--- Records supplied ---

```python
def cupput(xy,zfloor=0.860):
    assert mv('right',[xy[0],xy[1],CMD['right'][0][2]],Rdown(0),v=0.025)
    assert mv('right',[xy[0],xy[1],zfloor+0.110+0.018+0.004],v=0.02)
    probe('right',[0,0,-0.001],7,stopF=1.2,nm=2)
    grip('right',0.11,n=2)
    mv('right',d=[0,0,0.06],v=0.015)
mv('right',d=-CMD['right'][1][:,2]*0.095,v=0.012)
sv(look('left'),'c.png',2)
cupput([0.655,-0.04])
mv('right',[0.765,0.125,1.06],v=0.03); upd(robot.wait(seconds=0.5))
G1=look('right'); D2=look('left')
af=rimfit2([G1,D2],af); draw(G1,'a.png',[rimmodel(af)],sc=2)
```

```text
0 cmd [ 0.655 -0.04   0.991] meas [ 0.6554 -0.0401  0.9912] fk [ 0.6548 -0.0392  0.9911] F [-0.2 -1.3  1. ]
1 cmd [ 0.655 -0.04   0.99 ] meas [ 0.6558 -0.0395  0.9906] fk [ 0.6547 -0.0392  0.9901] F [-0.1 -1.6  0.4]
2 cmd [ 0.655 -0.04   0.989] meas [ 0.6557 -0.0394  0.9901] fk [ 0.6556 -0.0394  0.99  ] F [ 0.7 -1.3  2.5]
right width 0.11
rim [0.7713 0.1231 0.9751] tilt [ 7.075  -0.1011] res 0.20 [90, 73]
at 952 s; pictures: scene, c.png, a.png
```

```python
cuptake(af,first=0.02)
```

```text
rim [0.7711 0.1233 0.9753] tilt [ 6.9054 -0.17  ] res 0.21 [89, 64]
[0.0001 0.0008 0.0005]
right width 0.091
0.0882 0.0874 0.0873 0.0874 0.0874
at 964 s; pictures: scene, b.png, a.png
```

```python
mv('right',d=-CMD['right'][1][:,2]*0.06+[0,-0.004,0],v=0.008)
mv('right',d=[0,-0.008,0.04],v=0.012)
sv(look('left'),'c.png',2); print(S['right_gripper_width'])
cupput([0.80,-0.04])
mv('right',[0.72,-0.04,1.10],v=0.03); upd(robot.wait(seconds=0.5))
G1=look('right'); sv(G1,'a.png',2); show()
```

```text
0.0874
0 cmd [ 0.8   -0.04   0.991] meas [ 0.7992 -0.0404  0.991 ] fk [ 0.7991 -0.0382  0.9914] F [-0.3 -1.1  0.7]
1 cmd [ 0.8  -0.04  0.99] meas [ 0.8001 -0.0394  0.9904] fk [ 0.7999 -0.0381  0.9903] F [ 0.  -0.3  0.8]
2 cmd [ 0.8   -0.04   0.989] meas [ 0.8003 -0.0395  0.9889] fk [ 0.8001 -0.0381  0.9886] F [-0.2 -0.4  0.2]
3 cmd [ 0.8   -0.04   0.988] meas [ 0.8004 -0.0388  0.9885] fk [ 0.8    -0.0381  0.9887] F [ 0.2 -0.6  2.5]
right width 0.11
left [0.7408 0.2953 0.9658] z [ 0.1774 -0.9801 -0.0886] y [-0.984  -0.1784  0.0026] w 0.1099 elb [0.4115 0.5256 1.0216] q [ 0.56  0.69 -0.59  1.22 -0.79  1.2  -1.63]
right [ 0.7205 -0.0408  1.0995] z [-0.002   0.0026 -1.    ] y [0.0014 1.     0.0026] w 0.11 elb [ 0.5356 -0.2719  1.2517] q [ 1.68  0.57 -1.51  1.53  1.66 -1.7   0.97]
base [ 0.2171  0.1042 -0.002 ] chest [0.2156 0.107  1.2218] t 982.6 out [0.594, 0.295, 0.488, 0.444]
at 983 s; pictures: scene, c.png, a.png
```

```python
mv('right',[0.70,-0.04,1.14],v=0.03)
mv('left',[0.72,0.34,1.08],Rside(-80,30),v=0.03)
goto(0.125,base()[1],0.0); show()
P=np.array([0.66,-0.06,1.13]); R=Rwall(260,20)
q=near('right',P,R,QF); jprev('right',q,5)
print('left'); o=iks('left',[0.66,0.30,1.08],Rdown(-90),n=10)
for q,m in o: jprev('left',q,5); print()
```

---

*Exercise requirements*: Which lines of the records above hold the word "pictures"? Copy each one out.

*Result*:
at 952 s; pictures: scene, c.png, a.png
at 964 s; pictures: scene, b.png, a.png
at 983 s; pictures: scene, c.png, a.png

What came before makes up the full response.